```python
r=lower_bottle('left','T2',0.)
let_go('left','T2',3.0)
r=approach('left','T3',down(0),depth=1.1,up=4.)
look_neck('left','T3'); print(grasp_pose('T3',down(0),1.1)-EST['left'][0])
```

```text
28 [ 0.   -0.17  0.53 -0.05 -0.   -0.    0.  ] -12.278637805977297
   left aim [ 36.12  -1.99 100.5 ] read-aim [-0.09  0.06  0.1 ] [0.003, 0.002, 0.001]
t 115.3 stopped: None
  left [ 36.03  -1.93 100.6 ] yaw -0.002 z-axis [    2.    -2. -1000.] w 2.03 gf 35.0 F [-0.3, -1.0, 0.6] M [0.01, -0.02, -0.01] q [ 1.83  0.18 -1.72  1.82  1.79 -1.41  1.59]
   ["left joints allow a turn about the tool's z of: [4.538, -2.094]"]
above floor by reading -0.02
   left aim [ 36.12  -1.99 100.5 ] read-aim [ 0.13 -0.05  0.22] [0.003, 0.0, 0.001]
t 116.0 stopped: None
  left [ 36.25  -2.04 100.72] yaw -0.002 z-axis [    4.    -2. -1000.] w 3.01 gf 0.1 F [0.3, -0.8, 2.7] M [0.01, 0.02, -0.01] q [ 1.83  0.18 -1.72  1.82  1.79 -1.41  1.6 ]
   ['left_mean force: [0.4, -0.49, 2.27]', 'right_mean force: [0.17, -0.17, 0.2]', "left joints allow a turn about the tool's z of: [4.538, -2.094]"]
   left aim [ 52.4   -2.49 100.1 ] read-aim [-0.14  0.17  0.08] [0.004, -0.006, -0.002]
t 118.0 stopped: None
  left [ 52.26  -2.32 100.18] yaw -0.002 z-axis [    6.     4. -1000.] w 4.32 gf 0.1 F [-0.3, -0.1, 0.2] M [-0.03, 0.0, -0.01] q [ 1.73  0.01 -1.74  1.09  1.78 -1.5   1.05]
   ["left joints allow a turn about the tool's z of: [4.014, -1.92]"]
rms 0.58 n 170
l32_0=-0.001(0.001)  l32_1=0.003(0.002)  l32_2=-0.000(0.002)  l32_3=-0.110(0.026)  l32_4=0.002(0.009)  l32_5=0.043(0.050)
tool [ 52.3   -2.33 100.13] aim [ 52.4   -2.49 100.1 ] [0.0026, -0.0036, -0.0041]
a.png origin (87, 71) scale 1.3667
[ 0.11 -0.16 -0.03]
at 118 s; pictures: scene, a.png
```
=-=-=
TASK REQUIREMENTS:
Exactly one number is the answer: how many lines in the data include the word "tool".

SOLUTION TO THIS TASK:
4